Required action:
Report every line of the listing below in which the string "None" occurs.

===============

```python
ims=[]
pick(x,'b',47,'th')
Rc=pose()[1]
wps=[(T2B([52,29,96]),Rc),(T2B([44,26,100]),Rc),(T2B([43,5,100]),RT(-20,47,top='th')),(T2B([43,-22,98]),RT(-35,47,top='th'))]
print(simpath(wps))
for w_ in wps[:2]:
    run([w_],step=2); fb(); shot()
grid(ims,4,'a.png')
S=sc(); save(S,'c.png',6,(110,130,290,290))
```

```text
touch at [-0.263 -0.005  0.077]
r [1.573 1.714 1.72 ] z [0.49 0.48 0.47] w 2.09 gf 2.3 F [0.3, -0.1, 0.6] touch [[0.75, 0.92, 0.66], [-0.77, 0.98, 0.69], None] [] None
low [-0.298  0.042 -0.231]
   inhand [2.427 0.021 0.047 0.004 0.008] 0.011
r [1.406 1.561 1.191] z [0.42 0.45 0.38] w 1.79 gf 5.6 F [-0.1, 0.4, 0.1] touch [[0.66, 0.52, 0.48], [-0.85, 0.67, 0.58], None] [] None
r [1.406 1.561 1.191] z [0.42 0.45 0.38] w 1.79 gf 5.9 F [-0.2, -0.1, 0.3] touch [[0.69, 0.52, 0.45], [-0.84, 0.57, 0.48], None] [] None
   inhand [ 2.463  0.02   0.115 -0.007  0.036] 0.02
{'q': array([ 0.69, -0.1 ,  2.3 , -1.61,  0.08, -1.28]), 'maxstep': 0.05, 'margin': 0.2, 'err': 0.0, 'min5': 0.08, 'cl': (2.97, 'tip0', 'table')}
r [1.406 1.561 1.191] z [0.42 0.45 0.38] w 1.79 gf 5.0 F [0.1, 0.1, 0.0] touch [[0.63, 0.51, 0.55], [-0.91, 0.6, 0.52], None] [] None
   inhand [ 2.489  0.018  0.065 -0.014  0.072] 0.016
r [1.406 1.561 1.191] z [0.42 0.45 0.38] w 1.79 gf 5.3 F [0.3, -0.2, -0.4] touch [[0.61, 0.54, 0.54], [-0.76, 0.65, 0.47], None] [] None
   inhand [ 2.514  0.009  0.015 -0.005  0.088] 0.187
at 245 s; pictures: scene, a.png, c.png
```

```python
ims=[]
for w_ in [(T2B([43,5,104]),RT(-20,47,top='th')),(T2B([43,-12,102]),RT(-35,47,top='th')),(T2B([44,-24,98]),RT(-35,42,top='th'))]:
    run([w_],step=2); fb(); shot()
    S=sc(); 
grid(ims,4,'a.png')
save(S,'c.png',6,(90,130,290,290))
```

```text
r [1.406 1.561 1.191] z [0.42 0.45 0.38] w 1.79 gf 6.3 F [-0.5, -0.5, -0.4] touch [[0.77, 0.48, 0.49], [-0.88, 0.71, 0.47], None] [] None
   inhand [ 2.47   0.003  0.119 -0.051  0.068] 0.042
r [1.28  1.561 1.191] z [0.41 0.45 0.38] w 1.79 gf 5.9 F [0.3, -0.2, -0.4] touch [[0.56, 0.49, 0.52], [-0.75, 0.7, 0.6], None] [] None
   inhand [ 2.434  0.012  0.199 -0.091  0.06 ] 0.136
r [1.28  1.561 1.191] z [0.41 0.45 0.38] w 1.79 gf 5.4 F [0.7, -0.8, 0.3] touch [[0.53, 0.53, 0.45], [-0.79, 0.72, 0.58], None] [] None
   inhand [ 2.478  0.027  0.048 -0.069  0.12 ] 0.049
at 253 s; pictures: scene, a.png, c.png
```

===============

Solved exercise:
r [1.573 1.714 1.72 ] z [0.49 0.48 0.47] w 2.09 gf 2.3 F [0.3, -0.1, 0.6] touch [[0.75, 0.92, 0.66], [-0.77, 0.98, 0.69], None] [] None
r [1.406 1.561 1.191] z [0.42 0.45 0.38] w 1.79 gf 5.6 F [-0.1, 0.4, 0.1] touch [[0.66, 0.52, 0.48], [-0.85, 0.67, 0.58], None] [] None
r [1.406 1.561 1.191] z [0.42 0.45 0.38] w 1.79 gf 5.9 F [-0.2, -0.1, 0.3] touch [[0.69, 0.52, 0.45], [-0.84, 0.57, 0.48], None] [] None
r [1.406 1.561 1.191] z [0.42 0.45 0.38] w 1.79 gf 5.0 F [0.1, 0.1, 0.0] touch [[0.63, 0.51, 0.55], [-0.91, 0.6, 0.52], None] [] None
r [1.406 1.561 1.191] z [0.42 0.45 0.38] w 1.79 gf 5.3 F [0.3, -0.2, -0.4] touch [[0.61, 0.54, 0.54], [-0.76, 0.65, 0.47], None] [] None
r [1.406 1.561 1.191] z [0.42 0.45 0.38] w 1.79 gf 6.3 F [-0.5, -0.5, -0.4] touch [[0.77, 0.48, 0.49], [-0.88, 0.71, 0.47], None] [] None
r [1.28  1.561 1.191] z [0.41 0.45 0.38] w 1.79 gf 5.9 F [0.3, -0.2, -0.4] touch [[0.56, 0.49, 0.52], [-0.75, 0.7, 0.6], None] [] None
r [1.28  1.561 1.191] z [0.41 0.45 0.38] w 1.79 gf 5.4 F [0.7, -0.8, 0.3] touch [[0.53, 0.53, 0.45], [-0.79, 0.72, 0.58], None] [] None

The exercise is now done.